General characteristics
- Class & type: Archer-class patrol vessel
- Displacement: 54 tonnes
- Length: 20.8 m (68 ft 3 in)
- Beam: 5.8 m (19 ft 0 in)
- Draught: 1.8 m (5 ft 11 in)
- Propulsion: 2 shafts, Rolls-Royce M800T diesels, 1,590 bhp (1,190 kW)
- Speed: 21 kn (39 km/h); 45 kn (83 km/h) (Hull design, but limited due to engine fitted);
- Range: 550 nmi (1,020 km)
- Complement: 16 (training); 12 (operational);
- Sensors & processing systems: Decca 1216 navigation radar
- Armament: 1 × Oerlikon 20 mm cannon on fo'c'sle ("for but not with"); 3 × General purpose machine guns;

= HMS Express (P163) =

Archer-class patrol vessel of the Royal Navy

HMS Express is an P2000-type patrol and training vessel of the Royal Navy.

Initially assigned to the Royal Naval Auxiliary Service, her hull was black rather than the grey colour normally used for Royal Navy warships.

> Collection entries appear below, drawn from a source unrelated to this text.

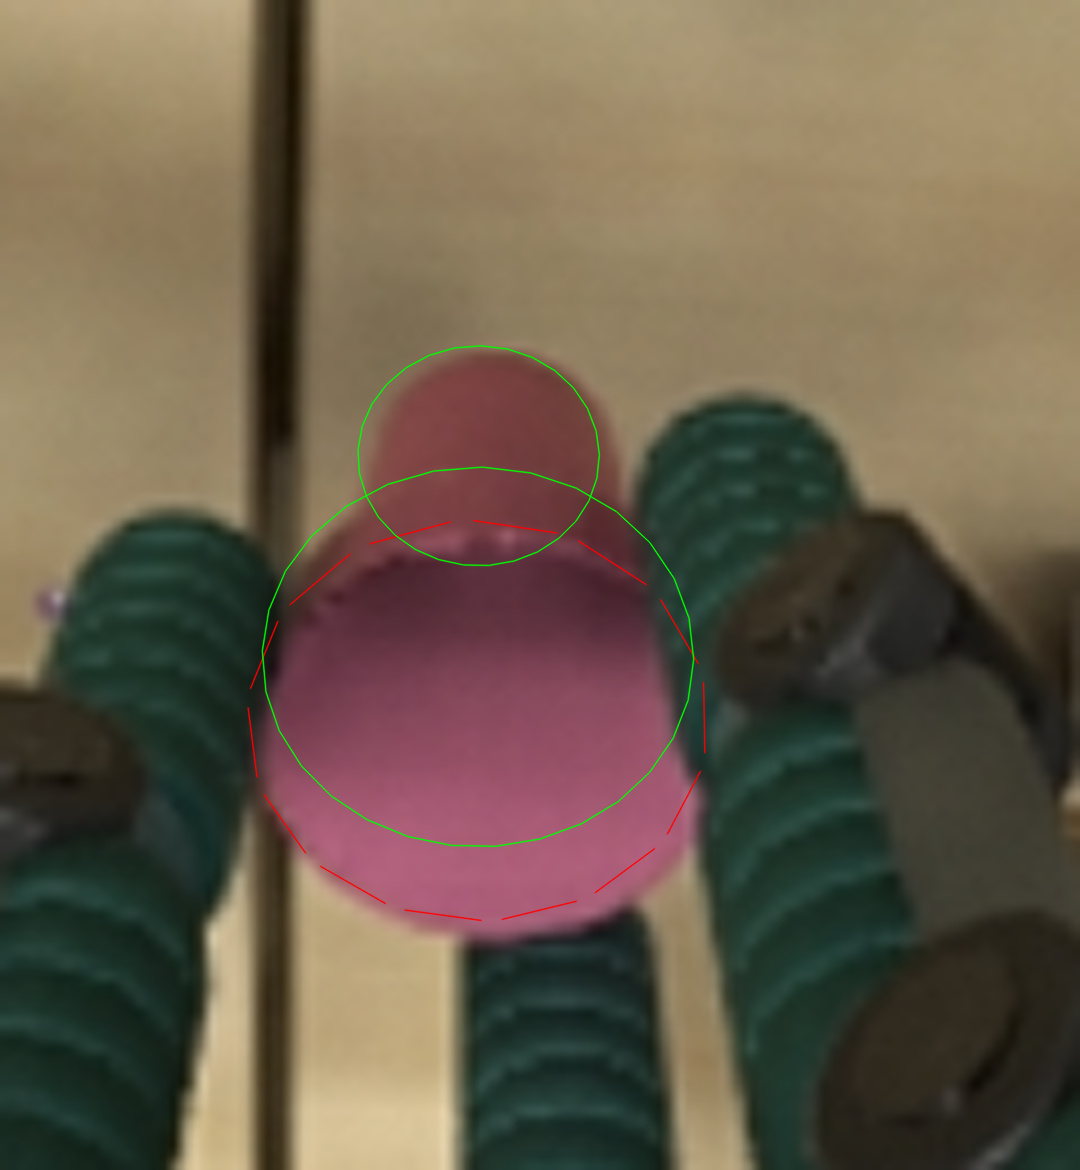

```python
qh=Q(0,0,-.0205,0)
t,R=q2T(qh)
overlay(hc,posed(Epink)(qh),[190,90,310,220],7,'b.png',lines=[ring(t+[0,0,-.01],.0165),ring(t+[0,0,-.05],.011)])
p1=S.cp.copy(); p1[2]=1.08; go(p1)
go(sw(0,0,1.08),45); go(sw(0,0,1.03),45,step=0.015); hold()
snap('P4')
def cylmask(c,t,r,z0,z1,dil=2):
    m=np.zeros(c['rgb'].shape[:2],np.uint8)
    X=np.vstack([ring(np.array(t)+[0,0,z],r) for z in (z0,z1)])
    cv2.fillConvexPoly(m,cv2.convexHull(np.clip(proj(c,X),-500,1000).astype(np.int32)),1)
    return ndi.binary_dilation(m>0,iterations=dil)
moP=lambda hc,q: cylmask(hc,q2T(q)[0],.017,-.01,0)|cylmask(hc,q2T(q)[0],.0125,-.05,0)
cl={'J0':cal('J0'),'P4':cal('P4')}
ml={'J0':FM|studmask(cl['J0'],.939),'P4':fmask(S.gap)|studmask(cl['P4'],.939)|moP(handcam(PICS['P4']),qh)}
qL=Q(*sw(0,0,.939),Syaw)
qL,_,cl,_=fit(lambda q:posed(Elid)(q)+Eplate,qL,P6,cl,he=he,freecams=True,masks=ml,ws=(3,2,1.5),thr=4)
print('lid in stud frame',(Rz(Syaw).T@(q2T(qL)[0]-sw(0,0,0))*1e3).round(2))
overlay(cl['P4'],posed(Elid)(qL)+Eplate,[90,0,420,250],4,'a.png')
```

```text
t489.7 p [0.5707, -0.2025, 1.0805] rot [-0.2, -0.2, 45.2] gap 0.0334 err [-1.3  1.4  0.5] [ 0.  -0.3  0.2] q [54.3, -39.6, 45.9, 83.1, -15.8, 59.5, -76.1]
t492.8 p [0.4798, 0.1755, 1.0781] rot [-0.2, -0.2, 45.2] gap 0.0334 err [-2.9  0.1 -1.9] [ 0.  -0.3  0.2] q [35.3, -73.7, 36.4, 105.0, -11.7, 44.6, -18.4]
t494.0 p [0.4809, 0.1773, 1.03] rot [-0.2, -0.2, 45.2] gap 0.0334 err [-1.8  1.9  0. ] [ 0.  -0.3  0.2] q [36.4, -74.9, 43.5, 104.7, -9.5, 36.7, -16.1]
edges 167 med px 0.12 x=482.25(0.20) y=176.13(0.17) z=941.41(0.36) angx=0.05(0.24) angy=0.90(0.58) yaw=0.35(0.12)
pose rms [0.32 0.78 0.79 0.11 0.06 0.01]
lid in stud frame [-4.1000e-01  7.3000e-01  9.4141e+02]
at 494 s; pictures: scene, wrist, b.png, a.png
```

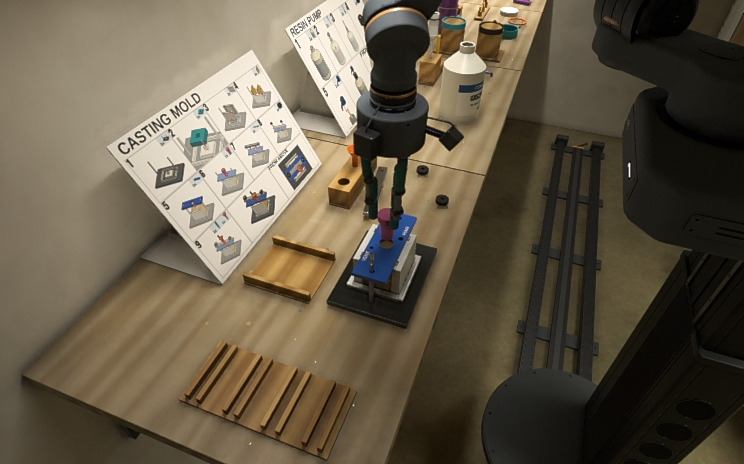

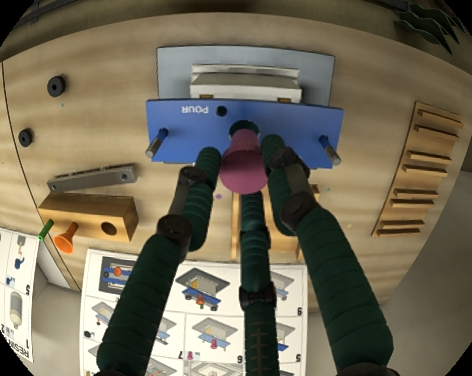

On transfer to the Royal Navy she retained the black colour until 2005. She is assigned to the Wales University Royal Naval Unit (URNU) from Cardiff, Swansea and South Wales Universities. The students are given the rank of officer cadet in the Royal Navy Reserve.

Up to ten students from Wales URNU can be accommodated on board, as well as five permanent ships company drawn from the Royal Navy.